The Chronicles of the Kings of Judah is to be followed by The Chronicles of David and Solomon on 1 Chronicles 10 – 2 Chronicles 9, and then by The Chronicles of All Israel on the genealogies of 1 Chronicles 1-9 and including comprehensive essays on the book of Chronicles, its time, purposes, methods and meanings.

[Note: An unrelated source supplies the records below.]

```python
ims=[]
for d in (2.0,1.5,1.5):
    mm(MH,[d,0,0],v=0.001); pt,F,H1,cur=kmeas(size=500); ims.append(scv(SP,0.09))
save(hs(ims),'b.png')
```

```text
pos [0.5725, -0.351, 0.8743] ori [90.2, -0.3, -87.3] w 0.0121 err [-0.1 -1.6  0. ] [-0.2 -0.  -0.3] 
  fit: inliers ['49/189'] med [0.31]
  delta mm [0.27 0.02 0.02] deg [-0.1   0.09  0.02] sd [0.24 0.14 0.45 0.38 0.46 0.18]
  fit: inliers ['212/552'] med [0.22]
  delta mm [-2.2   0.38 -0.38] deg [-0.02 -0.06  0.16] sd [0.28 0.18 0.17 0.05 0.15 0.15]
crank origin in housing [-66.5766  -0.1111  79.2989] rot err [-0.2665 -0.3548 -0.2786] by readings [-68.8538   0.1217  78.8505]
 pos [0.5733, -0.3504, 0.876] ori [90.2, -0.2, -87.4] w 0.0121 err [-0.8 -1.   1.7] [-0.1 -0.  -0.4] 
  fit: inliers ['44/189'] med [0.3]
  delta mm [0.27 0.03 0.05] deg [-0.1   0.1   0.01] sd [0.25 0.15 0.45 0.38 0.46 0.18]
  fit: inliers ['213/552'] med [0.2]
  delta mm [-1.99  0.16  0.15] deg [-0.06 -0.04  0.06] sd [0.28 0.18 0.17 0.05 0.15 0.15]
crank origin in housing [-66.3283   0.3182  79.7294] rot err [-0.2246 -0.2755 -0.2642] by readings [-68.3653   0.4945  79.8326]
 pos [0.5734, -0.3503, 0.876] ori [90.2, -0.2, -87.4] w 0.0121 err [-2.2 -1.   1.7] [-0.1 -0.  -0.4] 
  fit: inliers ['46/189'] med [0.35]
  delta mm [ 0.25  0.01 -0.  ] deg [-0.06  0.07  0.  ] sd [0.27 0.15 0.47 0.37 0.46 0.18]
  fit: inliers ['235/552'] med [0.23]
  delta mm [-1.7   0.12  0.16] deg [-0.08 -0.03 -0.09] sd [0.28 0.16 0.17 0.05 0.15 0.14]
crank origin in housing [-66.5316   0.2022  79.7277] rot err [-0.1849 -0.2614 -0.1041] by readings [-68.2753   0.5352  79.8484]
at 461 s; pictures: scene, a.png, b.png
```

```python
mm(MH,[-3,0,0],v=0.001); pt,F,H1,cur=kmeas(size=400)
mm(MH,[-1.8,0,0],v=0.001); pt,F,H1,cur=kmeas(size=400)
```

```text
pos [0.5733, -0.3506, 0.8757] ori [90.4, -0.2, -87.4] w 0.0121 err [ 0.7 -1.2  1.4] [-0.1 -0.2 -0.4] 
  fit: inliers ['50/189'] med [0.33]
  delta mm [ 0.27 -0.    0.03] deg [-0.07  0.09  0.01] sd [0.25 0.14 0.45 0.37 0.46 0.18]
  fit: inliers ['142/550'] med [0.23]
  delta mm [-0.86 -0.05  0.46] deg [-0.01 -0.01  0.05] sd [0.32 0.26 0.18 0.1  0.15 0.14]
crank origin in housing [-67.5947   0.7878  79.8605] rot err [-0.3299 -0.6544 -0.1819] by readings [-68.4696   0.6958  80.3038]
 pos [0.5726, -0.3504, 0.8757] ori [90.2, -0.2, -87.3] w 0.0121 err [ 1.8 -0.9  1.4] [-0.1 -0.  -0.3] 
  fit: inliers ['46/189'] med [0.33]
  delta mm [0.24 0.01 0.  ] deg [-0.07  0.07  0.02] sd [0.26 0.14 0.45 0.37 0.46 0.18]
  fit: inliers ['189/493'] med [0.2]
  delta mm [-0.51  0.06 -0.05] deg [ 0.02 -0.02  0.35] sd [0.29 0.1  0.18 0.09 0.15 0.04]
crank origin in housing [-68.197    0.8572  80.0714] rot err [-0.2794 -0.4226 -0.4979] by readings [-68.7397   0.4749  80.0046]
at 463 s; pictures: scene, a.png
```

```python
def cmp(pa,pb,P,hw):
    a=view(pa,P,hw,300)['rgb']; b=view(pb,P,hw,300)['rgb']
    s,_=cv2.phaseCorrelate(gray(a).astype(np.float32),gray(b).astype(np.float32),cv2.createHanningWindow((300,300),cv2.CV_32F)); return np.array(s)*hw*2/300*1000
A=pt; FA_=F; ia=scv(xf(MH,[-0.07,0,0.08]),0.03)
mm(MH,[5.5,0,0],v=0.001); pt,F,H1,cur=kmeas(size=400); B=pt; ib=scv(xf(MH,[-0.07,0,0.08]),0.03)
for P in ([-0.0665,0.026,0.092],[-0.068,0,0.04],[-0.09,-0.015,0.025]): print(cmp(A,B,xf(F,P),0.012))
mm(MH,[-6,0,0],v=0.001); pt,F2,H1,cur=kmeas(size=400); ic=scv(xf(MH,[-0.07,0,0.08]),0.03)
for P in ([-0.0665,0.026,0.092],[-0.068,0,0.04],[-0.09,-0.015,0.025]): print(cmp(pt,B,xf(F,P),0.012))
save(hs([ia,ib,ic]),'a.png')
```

Frey et al. (eds.), Glaube

NEW BOOK FROM MOHR SIEBECK:
Glaube
Das Verständnis des Glaubens im frühen Christentum und in seiner jüdischen und hellenistisch-römischen Umwelt
Hrsg. v. Jörg Frey, Benjamin Schliesser u. Nadine Ueberschaer, unter Mitarbeit von Kathrin Hager


[Faith. The Comprehension of Faith in Early Christianity and its Jewish and Hellenistic-Roman Environment.]
2017. XXV, 957 pages.
Wissenschaftliche Untersuchungen zum Neuen Testament 373

219,00 €
cloth
ISBN 978-3-16-153878-0
available

Published in German.
“Faith” has taken center stage in the religious language of Early Christianity and developed into the dominant description of the relationship between humans and God. No writing prior to or beside the New Testament uses the semantic field of “faith” with comparable density. At the same time, the Early Christian talk of faith is embedded into a complex network of perceptions and images, which constitute the addressees' horizon of understanding and lend communicative meaning to the word “faith”. The present volume contains studies on the understanding of faith in the writings of the New Testament as well as in foundational texts of the Old Testament, ancient and rabbinic Judaism, the Greco-Roman world, the Apostolic Fathers, and the Early Church. Reflections from the perspective of church history and systematic theology conclude it.
The essays are in German and English. Follow the link for the TOC.

Easter 2017

HAPPY EASTER TO ALL THOSE CELEBRATING. See last year's Easter post for relevant biblical texts and correct information on the origin of the word.